Ceremonia
El océano se convierte en un espejo profundo. Frente a él, dos almas entran en una escena donde el Universo parece asomarse justo más allá del horizonte.
Un corredor de 20 arcos irregulares se eleva como caligrafía viva sobre la tierra, cada uno adornado con flores e iluminado con una claridad celestial que guía el camino. El recorrido avanza arco tras arco como aprender un nuevo lenguaje, y con cada umbral el aire se vuelve más ligero.
Entonces el templo emerge: un altar de casi 7 metros de altura, no imponente, sino convocante.

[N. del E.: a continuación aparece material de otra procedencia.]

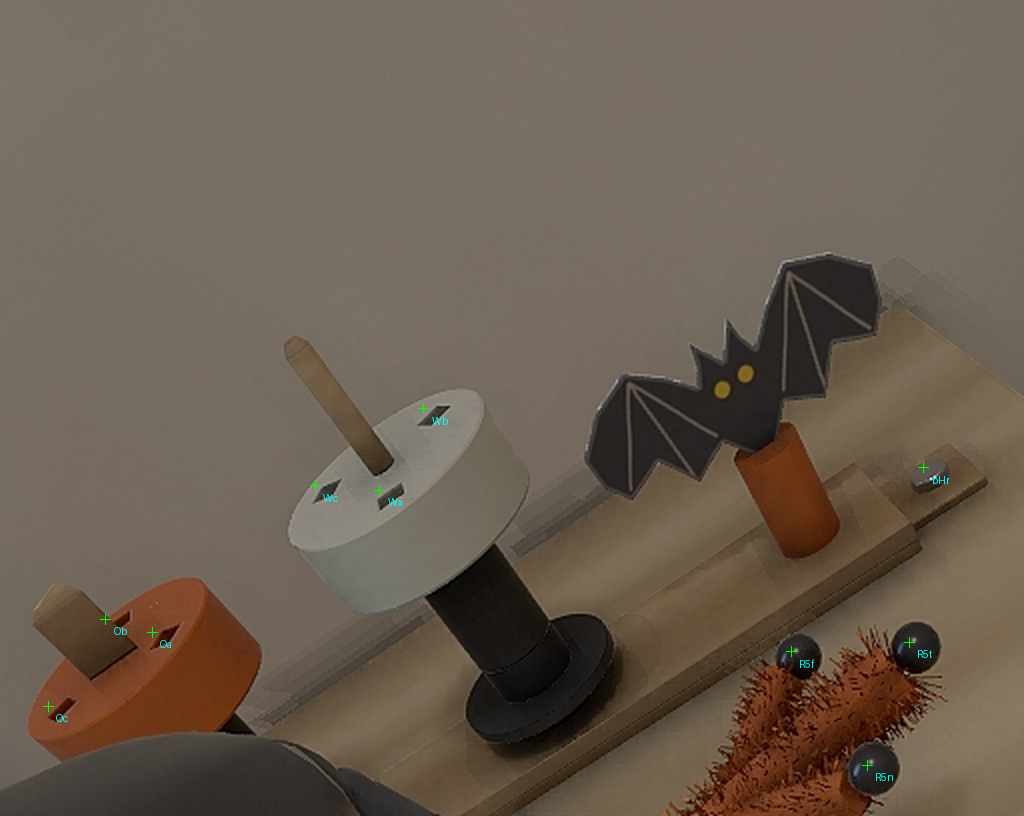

Arcos y una cúpula se elevan como una idea hecha estructura, y el acero desaparece bajo un abrazo de flores y follaje, como si la naturaleza hubiera decidido reclamarlo como suyo. Detrás, el atardecer cae lentamente, desplegando su cortina dorada, y el abrazo del mar sella la promesa.
Y cuando todo está listo, lo invisible aparece. La elección de sillas transparentes hace que el mundo se sienta más amplio, como si la ceremonia ocurriera dentro de una especie de transparencia, etérea y sublime, pero innegablemente poderosa. En ese instante, el Caribe deja de ser agua y se convierte en un portal donde el Universo, por un momento, parece estar al alcance.